I have a bucket of elements, the amount of elements $E$ is given by this equation, with constraints on parameters $S_A$ and $S_B$:
$$ \begin{equation*} \left\{ \begin{alignedat}{3} E_0 = (4-S_{A}) + 4*N + S_{B} \\ S_{A} < 4 ; S_{A} \in N\\ S_{B} < 4 ; S_{B} \in N\\ S_A > S_B \end{alignedat} \right. \end{equation*} $$
I pick these elements 4 at a time, so that after $n$ times $E_n = E_0 - 4*n $ until I can't do it anymore because $E_{N} < 4$, after picking them N times.

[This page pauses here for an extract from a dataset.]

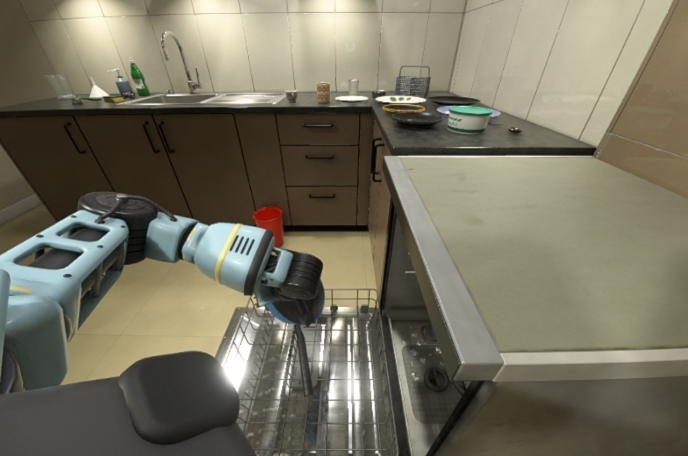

How do I find an expression for the remaining elements $E_N$?
I know that the operation to do is the modulo one, but I can't come up with an expression:
$$ E_N = E_0 \mod 4 $$ $$ E_N = [ (4-S_{A}) + 4*N + S_{B}] \mod 4 $$ $$ E_N = ( 4 - S_A + S_B ) \mod 4 $$
And I can't simplify anymore. I would like to reach an expression that has not the modulo in it.
Is it possible?
Since I need to use it in code where calculating the modulo is not an option, I can create a lookup table which is doable because the $S_A,S_B$ are small values, however finding an expression would be beautiful.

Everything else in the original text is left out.